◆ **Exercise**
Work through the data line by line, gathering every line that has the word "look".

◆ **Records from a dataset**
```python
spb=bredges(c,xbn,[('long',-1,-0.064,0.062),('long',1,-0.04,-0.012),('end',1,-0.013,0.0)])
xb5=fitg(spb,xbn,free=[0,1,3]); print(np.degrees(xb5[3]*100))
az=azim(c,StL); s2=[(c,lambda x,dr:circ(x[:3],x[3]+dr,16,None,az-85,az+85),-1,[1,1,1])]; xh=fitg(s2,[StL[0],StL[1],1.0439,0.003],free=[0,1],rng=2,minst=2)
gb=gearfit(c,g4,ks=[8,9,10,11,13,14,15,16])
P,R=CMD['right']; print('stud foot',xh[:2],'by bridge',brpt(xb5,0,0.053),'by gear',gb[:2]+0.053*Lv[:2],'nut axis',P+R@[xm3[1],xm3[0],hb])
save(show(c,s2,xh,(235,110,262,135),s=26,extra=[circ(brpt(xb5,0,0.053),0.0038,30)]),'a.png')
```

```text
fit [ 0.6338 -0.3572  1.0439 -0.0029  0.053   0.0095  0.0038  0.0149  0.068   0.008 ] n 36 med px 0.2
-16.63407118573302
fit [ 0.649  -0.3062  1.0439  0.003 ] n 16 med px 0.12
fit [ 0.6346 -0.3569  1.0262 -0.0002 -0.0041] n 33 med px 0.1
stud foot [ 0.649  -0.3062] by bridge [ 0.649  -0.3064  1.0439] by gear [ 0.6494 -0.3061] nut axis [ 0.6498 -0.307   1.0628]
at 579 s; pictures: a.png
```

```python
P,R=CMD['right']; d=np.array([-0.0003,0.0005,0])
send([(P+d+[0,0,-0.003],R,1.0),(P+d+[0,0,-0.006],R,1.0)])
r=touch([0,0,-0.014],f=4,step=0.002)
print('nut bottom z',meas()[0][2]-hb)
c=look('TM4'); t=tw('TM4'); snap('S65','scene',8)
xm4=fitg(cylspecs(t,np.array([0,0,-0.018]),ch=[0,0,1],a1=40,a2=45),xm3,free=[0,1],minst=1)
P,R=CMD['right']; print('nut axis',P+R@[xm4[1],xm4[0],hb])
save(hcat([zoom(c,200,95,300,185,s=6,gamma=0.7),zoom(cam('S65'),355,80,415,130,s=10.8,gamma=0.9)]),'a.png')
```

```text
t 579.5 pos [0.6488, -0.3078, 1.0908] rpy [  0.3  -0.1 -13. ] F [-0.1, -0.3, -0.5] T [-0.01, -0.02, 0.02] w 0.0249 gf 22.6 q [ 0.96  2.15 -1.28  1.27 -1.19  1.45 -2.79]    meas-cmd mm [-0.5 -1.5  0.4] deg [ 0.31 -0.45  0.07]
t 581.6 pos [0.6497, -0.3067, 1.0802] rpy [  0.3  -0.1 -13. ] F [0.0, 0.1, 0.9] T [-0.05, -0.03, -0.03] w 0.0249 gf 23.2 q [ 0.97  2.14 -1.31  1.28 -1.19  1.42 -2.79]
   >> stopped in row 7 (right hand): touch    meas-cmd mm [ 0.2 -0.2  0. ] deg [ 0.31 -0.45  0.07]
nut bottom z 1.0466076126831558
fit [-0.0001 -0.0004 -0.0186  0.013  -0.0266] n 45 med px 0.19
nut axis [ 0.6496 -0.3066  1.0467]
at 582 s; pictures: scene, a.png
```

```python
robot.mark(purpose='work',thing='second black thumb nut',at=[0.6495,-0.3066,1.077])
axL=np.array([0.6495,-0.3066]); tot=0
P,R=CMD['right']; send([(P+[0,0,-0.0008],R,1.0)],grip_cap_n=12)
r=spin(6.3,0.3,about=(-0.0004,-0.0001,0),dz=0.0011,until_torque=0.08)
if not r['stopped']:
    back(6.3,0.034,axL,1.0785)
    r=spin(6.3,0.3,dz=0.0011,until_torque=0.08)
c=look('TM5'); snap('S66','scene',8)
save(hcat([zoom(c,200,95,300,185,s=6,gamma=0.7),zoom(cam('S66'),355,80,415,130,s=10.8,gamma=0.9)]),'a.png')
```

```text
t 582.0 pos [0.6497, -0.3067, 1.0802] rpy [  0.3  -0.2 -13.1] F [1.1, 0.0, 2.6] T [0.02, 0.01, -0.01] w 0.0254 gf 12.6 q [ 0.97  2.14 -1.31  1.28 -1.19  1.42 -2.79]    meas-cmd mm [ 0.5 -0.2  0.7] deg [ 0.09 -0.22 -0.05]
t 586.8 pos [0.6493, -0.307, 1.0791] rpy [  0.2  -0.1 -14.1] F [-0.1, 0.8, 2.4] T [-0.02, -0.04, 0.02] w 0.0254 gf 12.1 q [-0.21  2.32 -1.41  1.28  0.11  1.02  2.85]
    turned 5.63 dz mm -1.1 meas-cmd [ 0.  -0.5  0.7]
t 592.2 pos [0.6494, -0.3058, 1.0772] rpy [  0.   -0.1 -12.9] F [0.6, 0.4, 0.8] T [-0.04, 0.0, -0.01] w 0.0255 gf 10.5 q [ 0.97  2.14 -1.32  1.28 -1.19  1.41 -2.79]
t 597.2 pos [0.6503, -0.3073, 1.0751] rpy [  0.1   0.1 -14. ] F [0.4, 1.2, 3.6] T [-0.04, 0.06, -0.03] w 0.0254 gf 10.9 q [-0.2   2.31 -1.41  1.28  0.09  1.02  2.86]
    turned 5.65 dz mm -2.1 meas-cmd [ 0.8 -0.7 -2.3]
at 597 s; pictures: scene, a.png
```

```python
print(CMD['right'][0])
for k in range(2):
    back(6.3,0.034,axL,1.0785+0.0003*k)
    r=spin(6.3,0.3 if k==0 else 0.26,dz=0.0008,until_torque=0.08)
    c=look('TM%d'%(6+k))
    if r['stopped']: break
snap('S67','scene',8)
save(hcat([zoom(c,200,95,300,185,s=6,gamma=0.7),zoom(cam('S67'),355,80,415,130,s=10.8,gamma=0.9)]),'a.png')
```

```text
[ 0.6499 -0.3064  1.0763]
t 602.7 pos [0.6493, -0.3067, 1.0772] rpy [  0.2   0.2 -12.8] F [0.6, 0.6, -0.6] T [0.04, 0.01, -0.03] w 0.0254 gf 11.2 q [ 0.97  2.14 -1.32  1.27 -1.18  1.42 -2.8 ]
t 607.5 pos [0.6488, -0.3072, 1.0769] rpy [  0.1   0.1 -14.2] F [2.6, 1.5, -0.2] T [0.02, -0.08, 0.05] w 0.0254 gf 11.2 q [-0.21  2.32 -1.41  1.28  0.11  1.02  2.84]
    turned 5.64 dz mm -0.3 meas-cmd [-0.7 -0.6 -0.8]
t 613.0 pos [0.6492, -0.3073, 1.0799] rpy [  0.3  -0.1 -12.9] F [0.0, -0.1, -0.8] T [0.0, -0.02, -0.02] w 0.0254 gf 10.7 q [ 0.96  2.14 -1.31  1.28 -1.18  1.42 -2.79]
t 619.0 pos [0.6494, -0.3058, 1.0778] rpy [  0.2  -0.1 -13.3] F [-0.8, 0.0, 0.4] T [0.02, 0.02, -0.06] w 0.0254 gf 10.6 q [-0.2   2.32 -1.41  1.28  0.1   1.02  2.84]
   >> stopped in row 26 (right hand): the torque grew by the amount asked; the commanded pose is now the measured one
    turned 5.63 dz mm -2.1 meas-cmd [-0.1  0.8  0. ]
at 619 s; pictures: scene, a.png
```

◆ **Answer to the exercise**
c=look('TM4'); t=tw('TM4'); snap('S65','scene',8)
c=look('TM5'); snap('S66','scene',8)
    c=look('TM%d'%(6+k))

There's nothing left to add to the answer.